A trilha sonora desempenha um papel fundamental na atmosfera do filme, tornando-se quase um personagem invisível. As melodias de Shigeru Umebayashi e as canções nostálgicas de Nat King Cole envolvem a narrativa em um clima de saudade e antecipação, pontuando os momentos em que os protagonistas se aproximam sem jamais ultrapassar a linha da consumação. “Green Eyes”, por exemplo, ressoa em cenas de introspecção, realçando a sensação de um amor que se desenha no horizonte, mas nunca se materializa. Enquanto seus parceiros traem sem hesitação, Chow e Su elevam sua ligação a um patamar de sofisticação emocional, onde a renúncia se torna a maior expressão de desejo, e cada gesto interrompido adquire uma carga dramática que transcende a necessidade de palavras.

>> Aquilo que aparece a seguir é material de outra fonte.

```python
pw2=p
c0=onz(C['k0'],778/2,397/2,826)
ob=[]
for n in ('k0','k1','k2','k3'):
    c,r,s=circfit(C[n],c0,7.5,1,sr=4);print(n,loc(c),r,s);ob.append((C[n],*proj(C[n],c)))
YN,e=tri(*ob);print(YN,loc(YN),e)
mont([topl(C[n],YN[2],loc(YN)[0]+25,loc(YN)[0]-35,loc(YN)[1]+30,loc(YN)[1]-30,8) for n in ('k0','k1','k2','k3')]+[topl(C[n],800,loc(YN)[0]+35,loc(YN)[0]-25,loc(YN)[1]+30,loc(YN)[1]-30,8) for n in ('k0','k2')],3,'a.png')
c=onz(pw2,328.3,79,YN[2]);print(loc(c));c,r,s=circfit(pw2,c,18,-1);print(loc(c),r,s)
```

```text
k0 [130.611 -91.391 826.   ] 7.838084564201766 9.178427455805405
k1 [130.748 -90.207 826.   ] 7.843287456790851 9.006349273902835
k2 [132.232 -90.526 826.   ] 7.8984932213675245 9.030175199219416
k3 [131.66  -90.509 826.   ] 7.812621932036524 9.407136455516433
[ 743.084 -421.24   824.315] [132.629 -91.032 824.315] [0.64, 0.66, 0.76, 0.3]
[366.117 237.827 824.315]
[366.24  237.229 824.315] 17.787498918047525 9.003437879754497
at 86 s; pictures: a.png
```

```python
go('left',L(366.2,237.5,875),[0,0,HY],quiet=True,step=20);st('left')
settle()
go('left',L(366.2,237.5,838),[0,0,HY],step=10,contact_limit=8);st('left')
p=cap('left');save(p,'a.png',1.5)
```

A estrutura narrativa se afasta dos modelos tradicionais de histórias românticas, recusando-se a seguir uma linha previsível de aproximação e concretização. Wong prefere conduzir os personagens por um jogo sutil de simulação e recuo, onde os diálogos ensaiados servem tanto para compreender a dor da traição quanto para testar os limites de sua própria conexão. Em uma cena emblemática, Su hesita ao erguer a mão para um tapa em Chow, um instante que sintetiza a complexidade de sua relação: há vontade e resistência, desejo e contenção, tudo condensado em um gesto que jamais se completa. Assim, a narrativa se constrói sobre ausências, sobre momentos que poderiam ter acontecido, mas que permanecem suspensos no tempo.

O espaço urbano não é apenas um pano de fundo, mas um elemento ativo que molda os personagens. Diferente de cineastas como Edward Yang ou Tsai Ming-liang, que retratam a cidade como uma força opressora, Wong a enxerga como um fluxo contínuo de memórias e sentimentos não resolvidos. A cidade não aprisiona seus protagonistas, mas reflete sua condição emocional: um universo onde tudo está em movimento, mas nada realmente muda. Da mesma forma que Jimi Hendrix desafiou os limites da música ao fundir camadas de som e emoção, Wong constrói sua narrativa como um mosaico de imagens, cores e sensações entrelaçadas, onde o mais ínfimo detalhe — um olhar prolongado, uma hesitação antes do toque — adquire uma força avassaladora.

O desfecho do filme recusa qualquer forma de catarse convencional. Em oposição a “Felizes Juntos”, onde o deslocamento geográfico abre espaço para novas possibilidades, aqui Wong nos entrega apenas ecos de um passado irrecuperável. A cena final, com Chow sussurrando um segredo em uma fenda no templo de Angkor Wat, encapsula toda a essência do filme: um relato sobre o desejo sufocado e as oportunidades perdidas, onde as palavras não ditas e os gestos interrompidos definem o que poderia ter sido. O que resta, ao final, não é apenas a lembrança de um romance que nunca se concretizou, mas um retrato magistral da solidão e das limitações impostas pelo tempo, pela moralidade e, sobretudo, por nós mesmos.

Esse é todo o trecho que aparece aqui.